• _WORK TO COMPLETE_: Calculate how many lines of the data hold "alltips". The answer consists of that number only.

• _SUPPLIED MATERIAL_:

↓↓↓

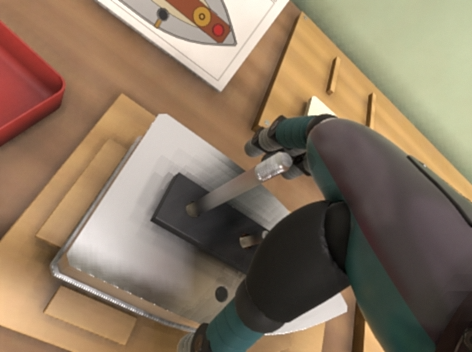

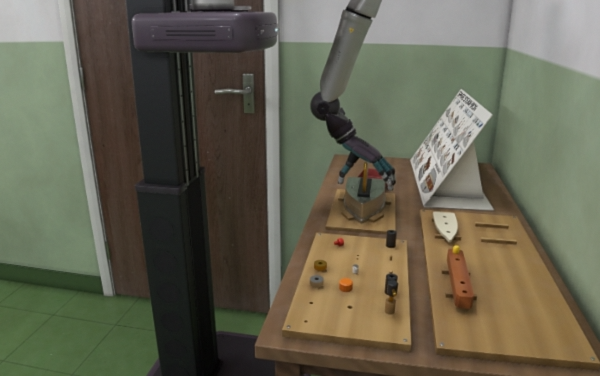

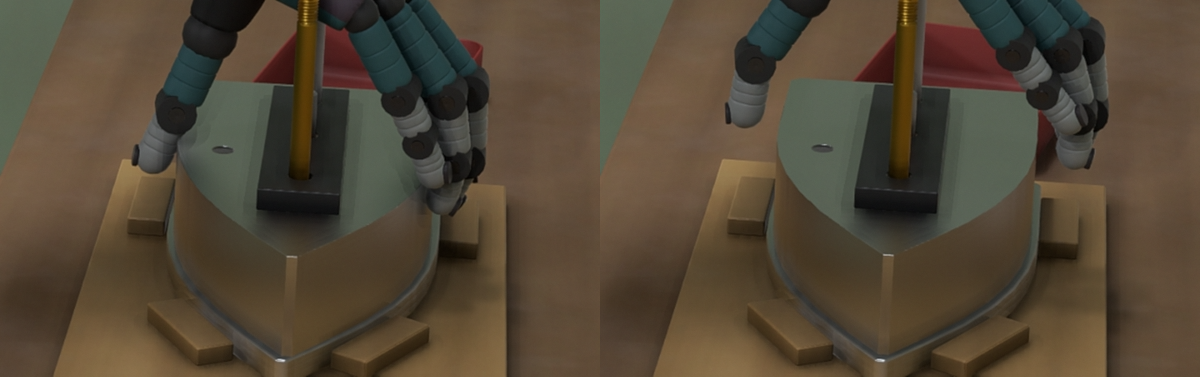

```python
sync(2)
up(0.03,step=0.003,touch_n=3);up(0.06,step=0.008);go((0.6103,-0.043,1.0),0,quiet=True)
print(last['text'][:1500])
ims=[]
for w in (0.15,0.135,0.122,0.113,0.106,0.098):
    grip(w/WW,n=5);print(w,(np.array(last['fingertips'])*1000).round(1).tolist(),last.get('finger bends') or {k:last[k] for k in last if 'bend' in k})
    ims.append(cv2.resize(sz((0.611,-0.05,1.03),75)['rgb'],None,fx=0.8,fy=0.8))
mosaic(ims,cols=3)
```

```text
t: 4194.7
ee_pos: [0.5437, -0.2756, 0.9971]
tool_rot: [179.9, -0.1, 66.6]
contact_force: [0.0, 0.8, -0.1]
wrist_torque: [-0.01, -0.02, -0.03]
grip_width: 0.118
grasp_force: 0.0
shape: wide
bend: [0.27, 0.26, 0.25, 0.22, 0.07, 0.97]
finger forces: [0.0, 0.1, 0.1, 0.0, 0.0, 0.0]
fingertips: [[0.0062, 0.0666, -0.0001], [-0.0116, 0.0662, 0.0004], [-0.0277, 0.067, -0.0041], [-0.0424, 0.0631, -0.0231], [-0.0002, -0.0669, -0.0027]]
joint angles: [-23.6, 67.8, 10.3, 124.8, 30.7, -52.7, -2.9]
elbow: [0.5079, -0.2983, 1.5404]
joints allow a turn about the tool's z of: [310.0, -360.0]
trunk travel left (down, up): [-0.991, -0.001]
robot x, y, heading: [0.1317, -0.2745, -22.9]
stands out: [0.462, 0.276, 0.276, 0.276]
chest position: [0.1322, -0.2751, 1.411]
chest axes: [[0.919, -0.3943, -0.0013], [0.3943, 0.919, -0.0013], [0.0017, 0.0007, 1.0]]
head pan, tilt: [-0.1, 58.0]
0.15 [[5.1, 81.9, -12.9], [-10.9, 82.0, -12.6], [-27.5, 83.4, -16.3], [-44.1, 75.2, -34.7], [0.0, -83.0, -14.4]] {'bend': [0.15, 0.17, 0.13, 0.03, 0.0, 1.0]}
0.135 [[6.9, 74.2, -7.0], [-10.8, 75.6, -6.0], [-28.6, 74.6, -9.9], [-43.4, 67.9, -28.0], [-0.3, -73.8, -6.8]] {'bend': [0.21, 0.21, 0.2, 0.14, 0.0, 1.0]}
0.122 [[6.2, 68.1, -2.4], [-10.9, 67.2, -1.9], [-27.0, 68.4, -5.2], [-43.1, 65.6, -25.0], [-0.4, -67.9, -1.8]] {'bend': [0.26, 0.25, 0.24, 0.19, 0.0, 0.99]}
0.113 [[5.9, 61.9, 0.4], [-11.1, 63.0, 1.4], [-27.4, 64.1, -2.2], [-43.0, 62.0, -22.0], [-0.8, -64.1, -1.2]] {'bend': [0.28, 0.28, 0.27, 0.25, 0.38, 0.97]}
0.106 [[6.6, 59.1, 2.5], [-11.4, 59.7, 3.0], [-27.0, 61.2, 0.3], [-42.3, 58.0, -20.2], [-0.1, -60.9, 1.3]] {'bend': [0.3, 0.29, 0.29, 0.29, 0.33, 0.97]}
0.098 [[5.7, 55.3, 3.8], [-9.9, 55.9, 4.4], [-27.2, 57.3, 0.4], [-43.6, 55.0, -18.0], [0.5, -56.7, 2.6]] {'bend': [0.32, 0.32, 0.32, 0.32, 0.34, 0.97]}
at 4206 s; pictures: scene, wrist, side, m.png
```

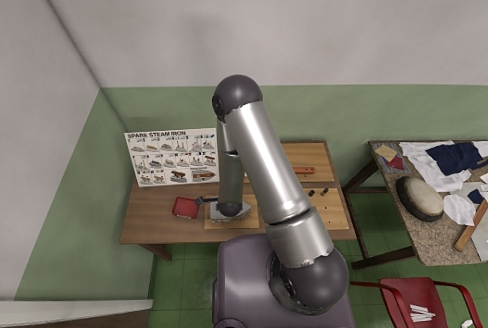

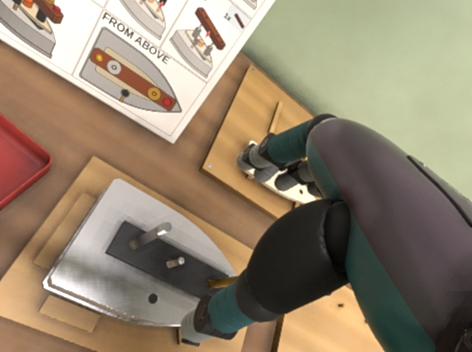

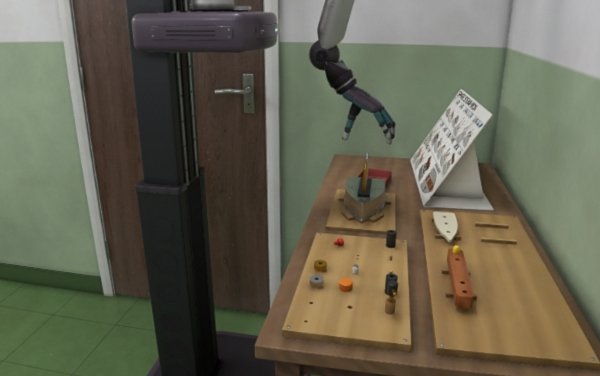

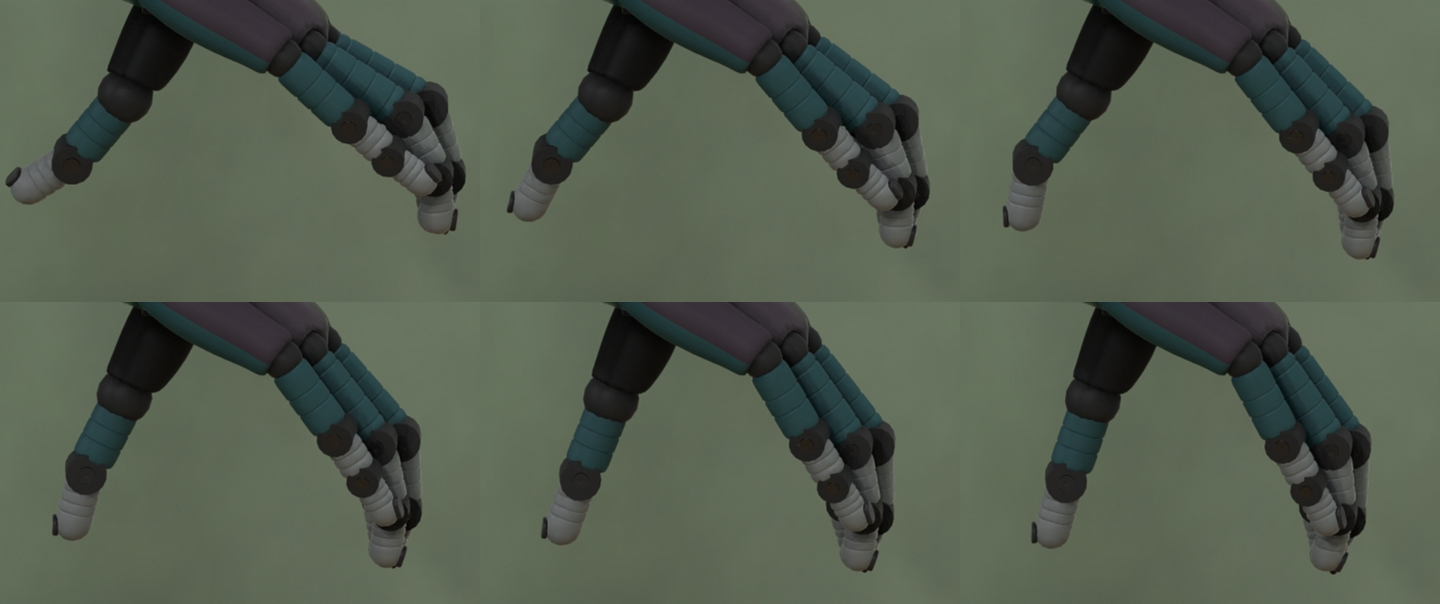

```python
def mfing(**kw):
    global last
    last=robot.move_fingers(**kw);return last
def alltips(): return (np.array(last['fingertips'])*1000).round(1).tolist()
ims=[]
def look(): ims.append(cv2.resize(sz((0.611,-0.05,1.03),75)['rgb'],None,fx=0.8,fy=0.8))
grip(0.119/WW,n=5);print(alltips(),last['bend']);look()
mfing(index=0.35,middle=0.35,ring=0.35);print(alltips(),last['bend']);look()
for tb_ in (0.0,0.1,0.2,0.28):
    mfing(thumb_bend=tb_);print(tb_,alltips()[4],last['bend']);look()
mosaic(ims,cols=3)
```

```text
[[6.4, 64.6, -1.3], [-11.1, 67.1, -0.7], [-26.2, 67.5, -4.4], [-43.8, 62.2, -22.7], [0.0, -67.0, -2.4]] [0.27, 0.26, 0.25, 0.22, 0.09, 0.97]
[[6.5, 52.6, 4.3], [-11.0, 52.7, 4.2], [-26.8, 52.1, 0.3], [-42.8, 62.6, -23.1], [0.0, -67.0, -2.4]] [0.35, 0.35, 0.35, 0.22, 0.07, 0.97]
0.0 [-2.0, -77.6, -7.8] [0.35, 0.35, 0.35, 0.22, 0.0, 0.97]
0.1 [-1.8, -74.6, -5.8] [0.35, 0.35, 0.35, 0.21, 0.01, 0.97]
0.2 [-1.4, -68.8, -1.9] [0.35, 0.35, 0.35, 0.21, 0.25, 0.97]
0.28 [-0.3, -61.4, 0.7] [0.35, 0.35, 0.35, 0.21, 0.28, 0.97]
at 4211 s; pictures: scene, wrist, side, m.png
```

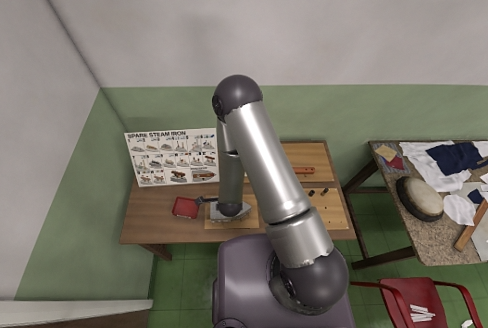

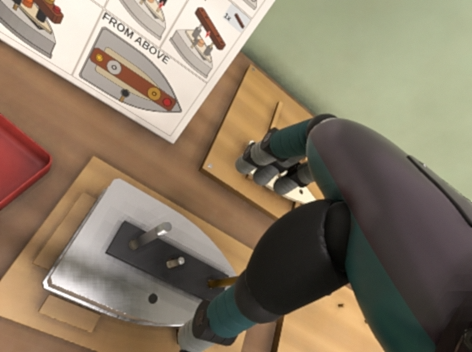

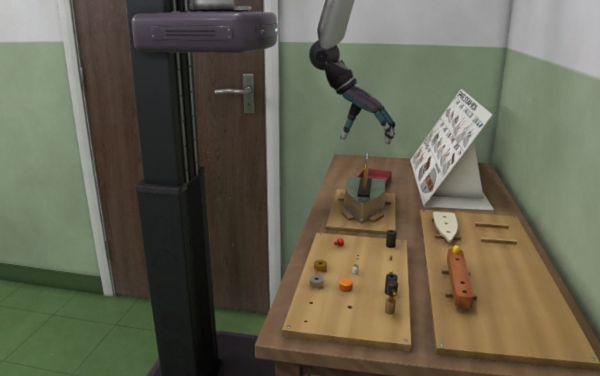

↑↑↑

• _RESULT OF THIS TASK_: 4